My instinct is to disagree. Of the Rhodes countries I think South Africa might be a special case that I don’t really know enough about to comment, but if we look at Canada and the US, for instance (and yes, the US is an ex-colony, but a bit different to what we think of as the 19th-/20th-century “white settler” colonies) you would be hard-pressed to find enough Indigenous people who would be qualified for or interested in taking up the scholarship–sadly, that’s just a very small percentage of the population in both countries, and an even smaller percentage of those who pursue higher education. In the US, the Rhodies basically represent the demographics of elite US higher education from which they come. And we can and should be critical of this, but IMHO it’s part of a more regionally specific system that has more to say about race and class in America than it does about the initial intention of Rhodes’ will, which is no longer followed to any great extent by the selection committees. I suppose that one could view all of these factors as part of a transnational racist system, but I’m inclined to disaggregate them because they seem so historically specific. You’d have to go SO far back before the Rhodes period to make the case that British empire was at the source of all of them that, while that’s in some sense historically true, I don’t think it’s the most helpful way to think about it.

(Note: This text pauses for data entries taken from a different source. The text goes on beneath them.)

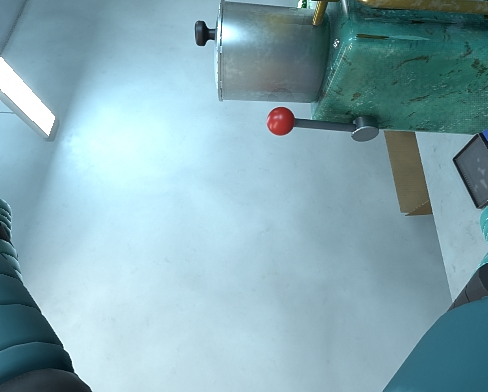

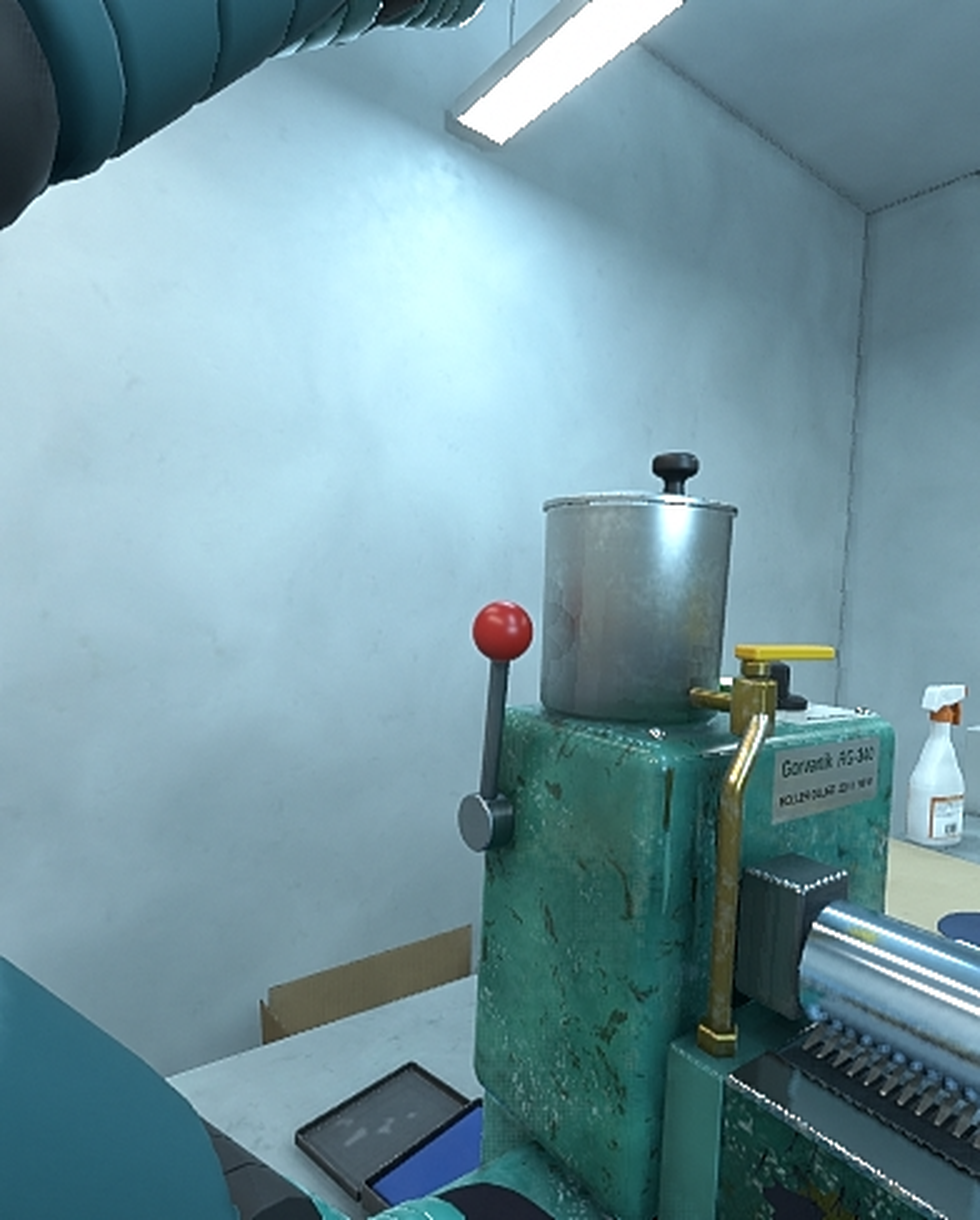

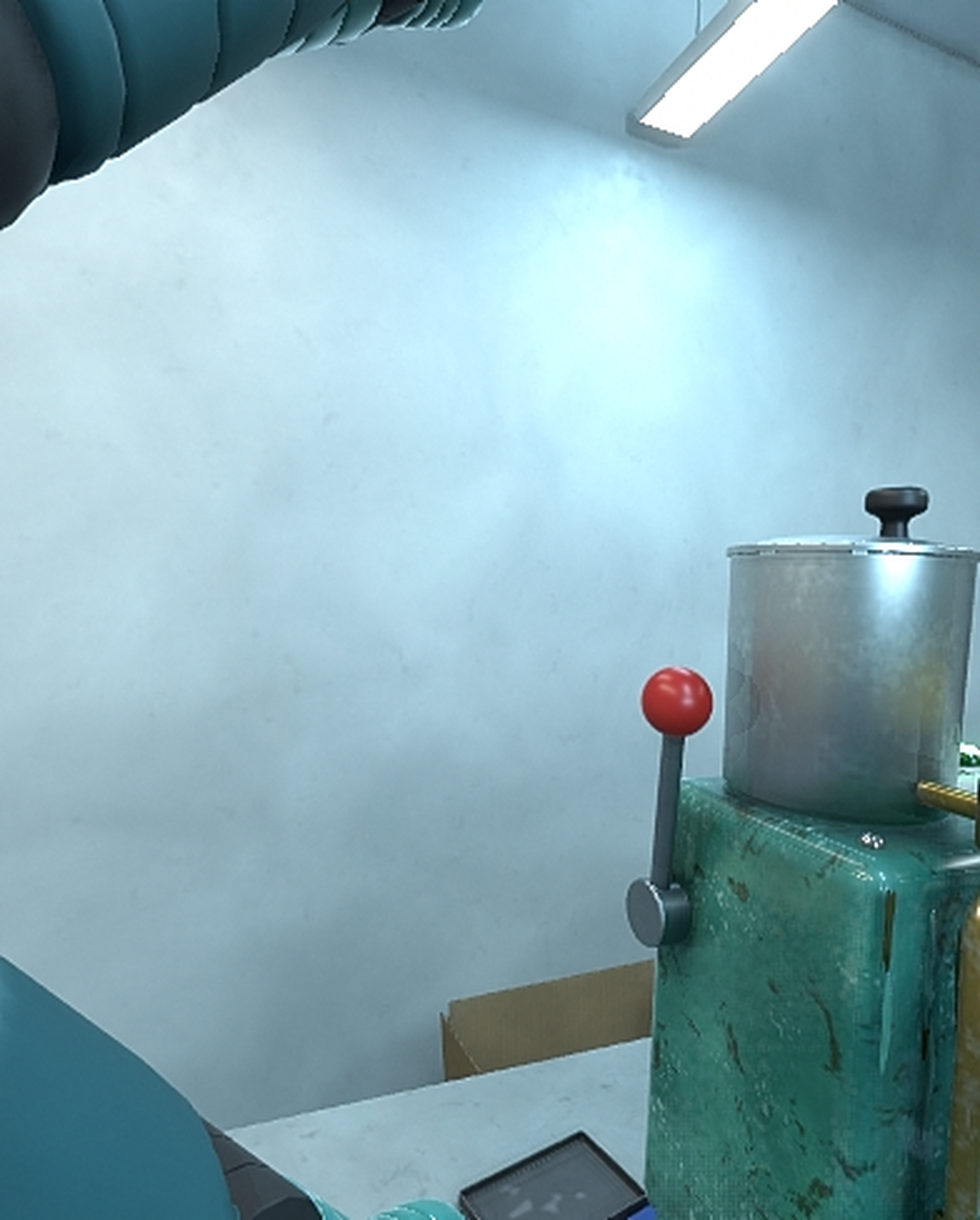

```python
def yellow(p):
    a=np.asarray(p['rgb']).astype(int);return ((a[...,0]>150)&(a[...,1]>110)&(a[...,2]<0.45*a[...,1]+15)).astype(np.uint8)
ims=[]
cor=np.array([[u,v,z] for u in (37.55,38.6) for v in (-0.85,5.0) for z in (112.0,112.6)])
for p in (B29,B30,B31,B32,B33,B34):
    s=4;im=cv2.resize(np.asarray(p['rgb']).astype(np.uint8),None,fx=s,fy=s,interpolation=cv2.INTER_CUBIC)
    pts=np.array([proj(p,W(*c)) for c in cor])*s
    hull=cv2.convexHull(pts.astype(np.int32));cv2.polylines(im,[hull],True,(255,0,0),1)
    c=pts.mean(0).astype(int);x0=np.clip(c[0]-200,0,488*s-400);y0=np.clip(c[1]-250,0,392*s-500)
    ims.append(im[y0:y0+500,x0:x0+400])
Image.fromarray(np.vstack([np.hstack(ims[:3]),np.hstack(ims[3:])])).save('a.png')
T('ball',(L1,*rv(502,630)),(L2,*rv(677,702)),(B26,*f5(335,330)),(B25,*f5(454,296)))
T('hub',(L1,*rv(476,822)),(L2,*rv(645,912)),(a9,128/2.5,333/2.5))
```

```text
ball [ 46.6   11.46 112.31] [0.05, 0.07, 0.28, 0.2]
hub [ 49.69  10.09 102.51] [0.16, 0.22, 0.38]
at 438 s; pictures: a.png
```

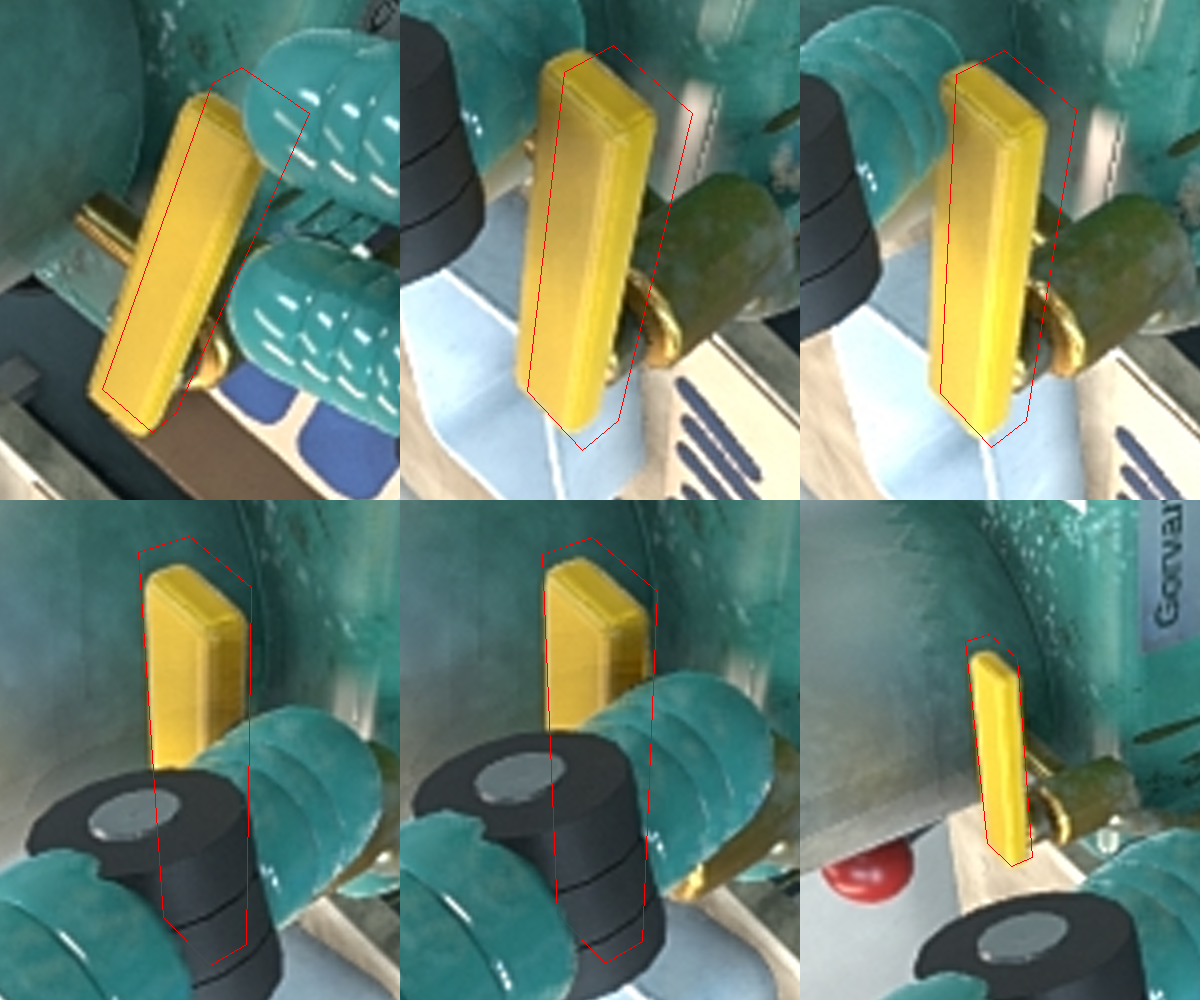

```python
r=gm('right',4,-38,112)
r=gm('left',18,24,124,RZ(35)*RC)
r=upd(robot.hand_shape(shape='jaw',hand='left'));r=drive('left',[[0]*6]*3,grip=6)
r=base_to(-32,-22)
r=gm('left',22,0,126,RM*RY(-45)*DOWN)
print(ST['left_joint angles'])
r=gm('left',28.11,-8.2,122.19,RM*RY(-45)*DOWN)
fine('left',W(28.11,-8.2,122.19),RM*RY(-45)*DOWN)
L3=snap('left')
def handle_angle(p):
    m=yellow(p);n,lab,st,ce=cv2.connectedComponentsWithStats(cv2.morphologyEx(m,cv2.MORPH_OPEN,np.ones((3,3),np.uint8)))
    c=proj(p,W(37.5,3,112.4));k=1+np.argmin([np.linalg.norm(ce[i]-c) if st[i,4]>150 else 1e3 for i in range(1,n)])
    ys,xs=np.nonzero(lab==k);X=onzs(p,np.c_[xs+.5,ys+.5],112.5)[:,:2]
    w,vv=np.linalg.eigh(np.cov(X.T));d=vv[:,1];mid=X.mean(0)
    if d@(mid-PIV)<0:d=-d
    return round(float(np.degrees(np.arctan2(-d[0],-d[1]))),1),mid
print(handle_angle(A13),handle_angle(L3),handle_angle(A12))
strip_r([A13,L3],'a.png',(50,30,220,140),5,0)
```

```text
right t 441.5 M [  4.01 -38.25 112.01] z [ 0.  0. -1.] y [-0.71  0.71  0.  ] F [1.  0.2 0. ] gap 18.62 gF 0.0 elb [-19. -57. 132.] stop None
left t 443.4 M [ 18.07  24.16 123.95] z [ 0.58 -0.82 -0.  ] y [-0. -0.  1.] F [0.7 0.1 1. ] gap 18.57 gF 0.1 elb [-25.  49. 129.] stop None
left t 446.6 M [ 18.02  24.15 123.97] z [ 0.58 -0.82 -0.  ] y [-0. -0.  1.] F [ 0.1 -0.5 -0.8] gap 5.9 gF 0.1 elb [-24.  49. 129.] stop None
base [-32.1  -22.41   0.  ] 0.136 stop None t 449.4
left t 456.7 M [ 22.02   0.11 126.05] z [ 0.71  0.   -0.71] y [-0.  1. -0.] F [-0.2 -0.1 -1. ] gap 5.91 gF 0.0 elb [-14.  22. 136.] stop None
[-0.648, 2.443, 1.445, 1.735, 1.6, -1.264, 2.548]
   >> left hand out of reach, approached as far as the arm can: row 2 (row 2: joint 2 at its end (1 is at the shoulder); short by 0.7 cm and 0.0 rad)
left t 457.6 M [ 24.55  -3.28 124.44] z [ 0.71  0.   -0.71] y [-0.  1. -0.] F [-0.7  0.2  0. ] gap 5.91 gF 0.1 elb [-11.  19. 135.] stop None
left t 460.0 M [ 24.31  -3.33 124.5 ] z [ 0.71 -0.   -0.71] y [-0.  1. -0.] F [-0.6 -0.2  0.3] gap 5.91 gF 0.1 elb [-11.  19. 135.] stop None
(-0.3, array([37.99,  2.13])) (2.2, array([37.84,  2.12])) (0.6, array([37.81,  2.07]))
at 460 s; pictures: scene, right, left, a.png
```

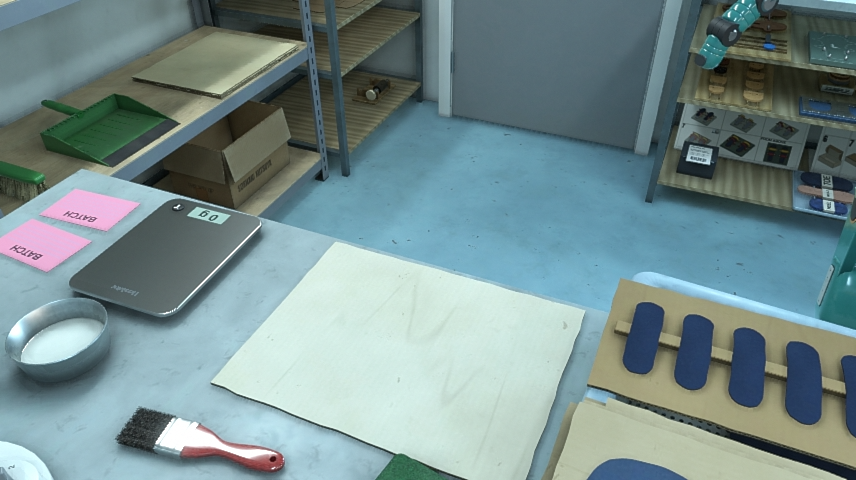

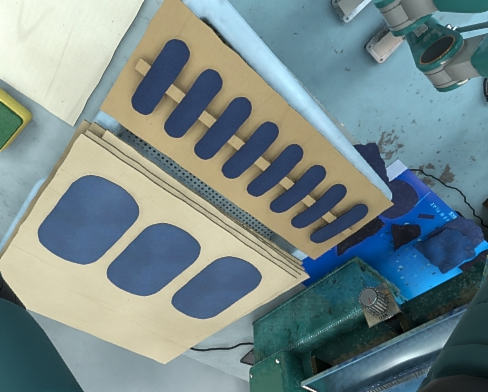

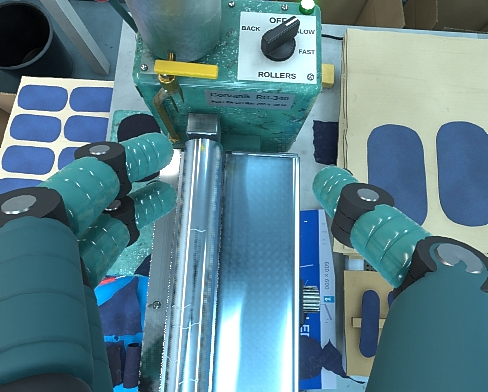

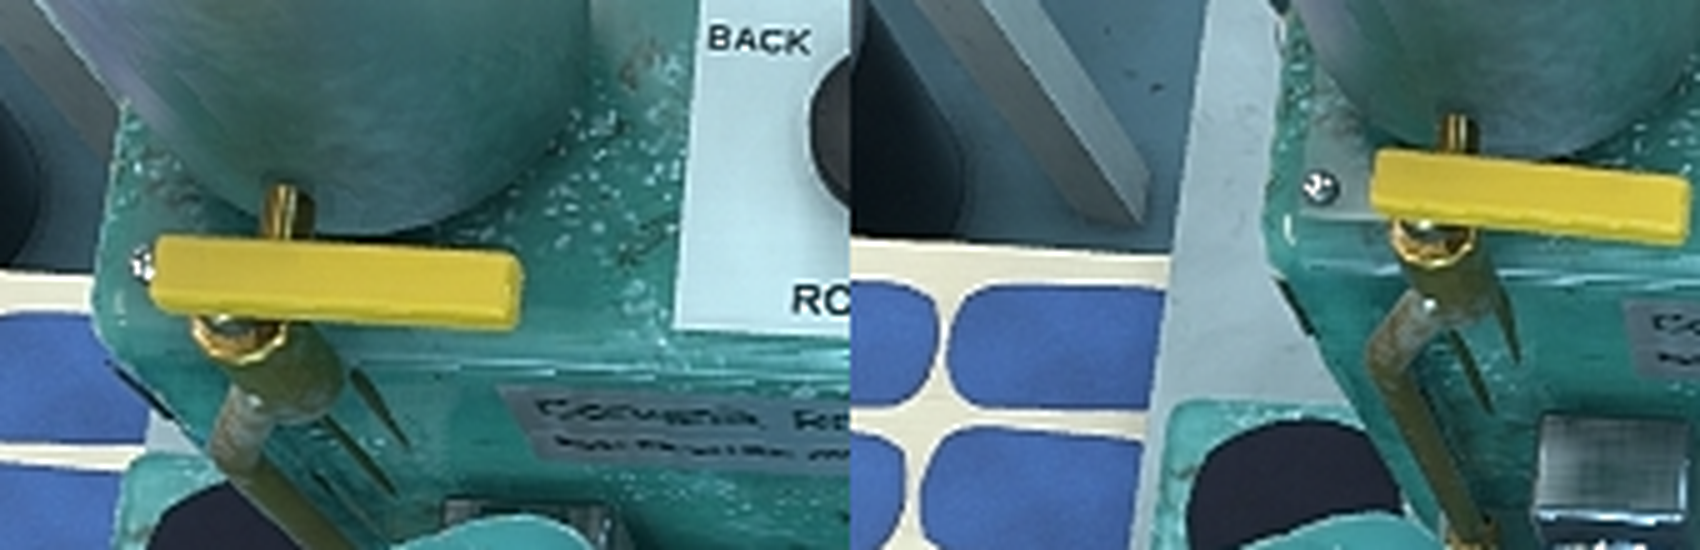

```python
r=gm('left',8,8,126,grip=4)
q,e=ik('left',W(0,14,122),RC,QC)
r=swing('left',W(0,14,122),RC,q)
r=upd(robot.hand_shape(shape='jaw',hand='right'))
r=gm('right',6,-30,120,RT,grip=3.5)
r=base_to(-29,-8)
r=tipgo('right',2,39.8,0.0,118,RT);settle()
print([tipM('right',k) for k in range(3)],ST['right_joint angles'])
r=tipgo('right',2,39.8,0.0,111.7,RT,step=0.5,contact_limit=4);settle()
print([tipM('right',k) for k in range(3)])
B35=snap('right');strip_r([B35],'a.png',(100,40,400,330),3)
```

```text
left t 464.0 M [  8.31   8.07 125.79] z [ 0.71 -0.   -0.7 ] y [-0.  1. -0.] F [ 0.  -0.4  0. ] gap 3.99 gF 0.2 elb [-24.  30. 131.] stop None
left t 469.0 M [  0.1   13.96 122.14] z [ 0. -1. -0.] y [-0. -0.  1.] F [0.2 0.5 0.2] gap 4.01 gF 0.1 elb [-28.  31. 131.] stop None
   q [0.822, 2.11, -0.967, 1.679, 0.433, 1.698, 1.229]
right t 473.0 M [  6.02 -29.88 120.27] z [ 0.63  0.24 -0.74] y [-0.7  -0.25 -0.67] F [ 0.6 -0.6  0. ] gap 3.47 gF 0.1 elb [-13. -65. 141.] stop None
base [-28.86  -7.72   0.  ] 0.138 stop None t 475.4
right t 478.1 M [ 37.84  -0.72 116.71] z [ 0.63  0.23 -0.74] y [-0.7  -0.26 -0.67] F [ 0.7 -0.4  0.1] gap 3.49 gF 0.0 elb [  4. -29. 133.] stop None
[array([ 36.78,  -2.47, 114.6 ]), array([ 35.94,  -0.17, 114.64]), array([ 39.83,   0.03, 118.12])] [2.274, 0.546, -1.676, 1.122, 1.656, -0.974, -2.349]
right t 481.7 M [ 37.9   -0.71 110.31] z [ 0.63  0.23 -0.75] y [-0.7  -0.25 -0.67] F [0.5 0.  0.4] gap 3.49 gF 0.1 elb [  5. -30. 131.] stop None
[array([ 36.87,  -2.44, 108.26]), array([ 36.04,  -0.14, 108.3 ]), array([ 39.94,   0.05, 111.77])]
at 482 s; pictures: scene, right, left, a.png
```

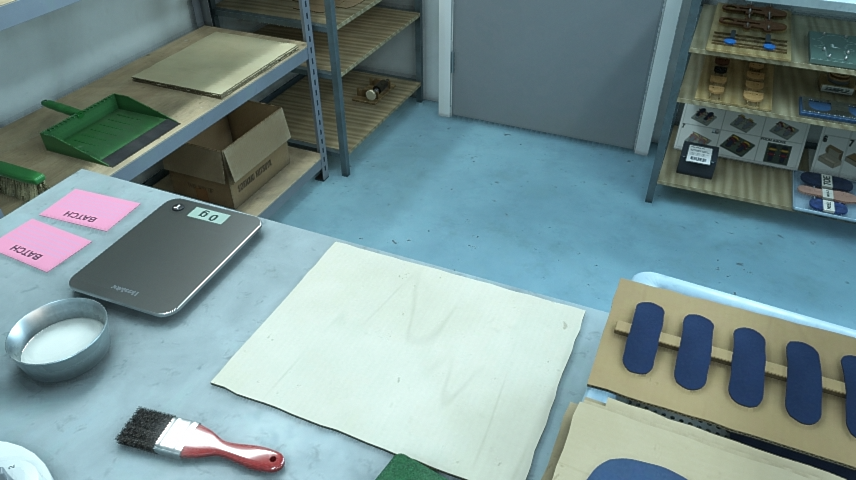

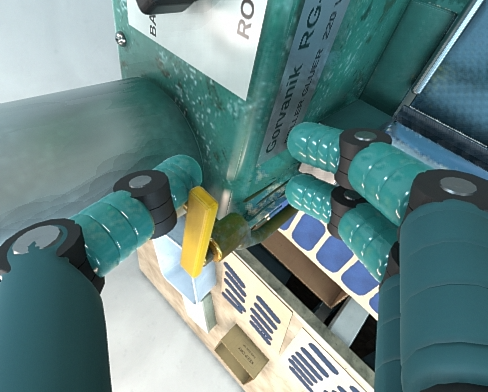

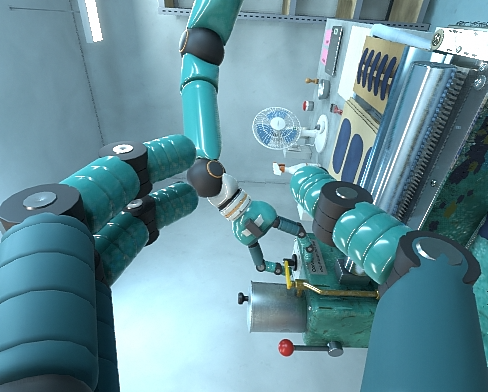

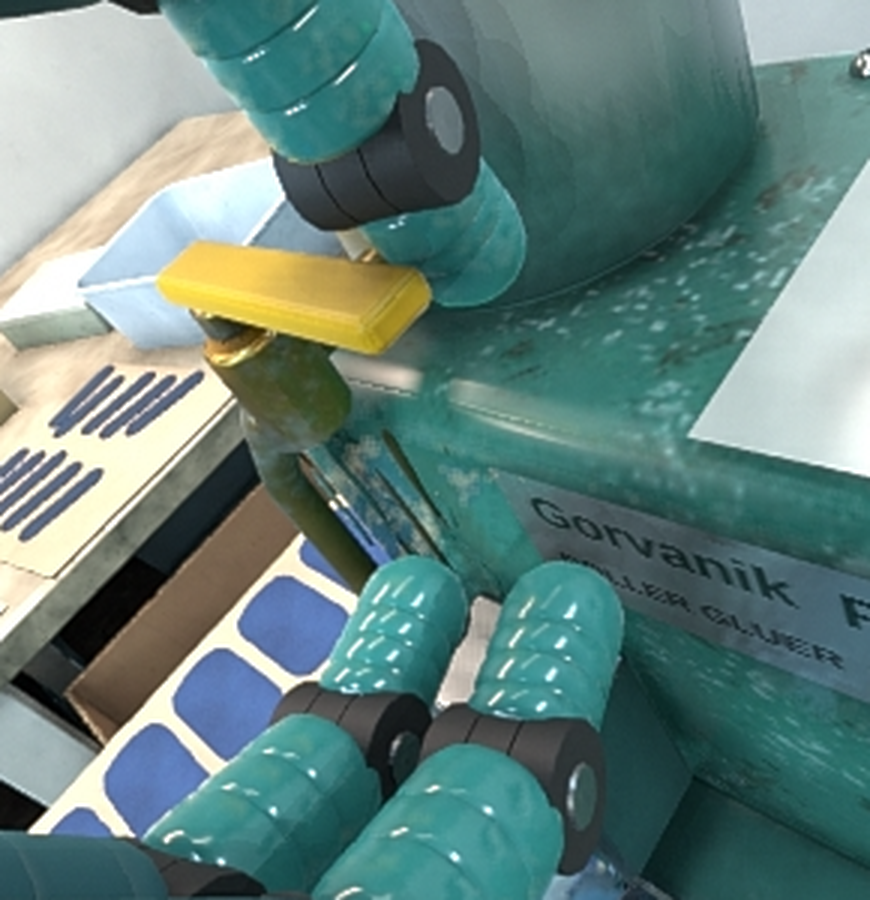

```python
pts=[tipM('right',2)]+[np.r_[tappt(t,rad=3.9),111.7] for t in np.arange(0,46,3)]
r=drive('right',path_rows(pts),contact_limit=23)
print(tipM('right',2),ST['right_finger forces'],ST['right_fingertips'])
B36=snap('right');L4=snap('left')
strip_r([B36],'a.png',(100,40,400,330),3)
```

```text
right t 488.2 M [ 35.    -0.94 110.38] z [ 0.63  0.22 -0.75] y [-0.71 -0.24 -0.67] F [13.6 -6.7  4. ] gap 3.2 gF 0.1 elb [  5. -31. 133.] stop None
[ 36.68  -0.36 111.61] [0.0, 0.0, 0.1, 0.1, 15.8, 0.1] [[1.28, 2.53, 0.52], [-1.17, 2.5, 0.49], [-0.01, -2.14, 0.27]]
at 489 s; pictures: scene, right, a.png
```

As an American and Canadian citizen and final-year student at Princeton (and blah blah blah all my advantages) I made a decision not to apply for the Rhodes in part because of my discomfort with the origins of the scholarship. I now believe that decision was mistaken. I received a different scholarship, the Marshall, which was instituted by the UK government in the ’50s (a Conservative government if I’m not mistaken) to express thanks to the US for the postwar Marshall aid and also to express an ideal of symbolic connection between these English-speaking nations. So that’s a racial ideal–Churchill was one of those to proclaim it as such in his Iron Curtain speech–even if the scholarship is part of the public UK HE budget and doesn’t have its origins in someone as manifestly evil as Cecil Rhodes. When I got to Ox for my master’s, I found Rhodies and other white people from the US and the Empire doing all kinds of things with their Oxford postgrad degrees and the money they (some of them) had received to do them. There were plenty of Americans and others of all kinds who I thought were wasting their time and someone’s money. There were many Rhodies who were doing truly wonderful things with their time in Ox and who were going to go out and do something good with their lives in academia or another profession. I think there is a place for policies of affirmative action and for complete transparency in how admissions are done that can help us to right historic wrongs, rid ourselves of unconscious bias, and ensure that everyone is given a fair hearing, but I think it’s also a good educational thing to do to give people of all races a chance to do something good with opportunities that they’ve had the good fortune to receive, and to give white people a chance to make our lives as best we can into something that isn’t actively exploitative. I think making all Rhodies conscious of the extent to which the money they have taken is tainted is perhaps a better learning opportunity for white Rhodies than letting them stay in their home countries and never knowing that such imperial legacies exist at all. But it does sadden and frustrate me when many Rhodies seem not to be aware of that history.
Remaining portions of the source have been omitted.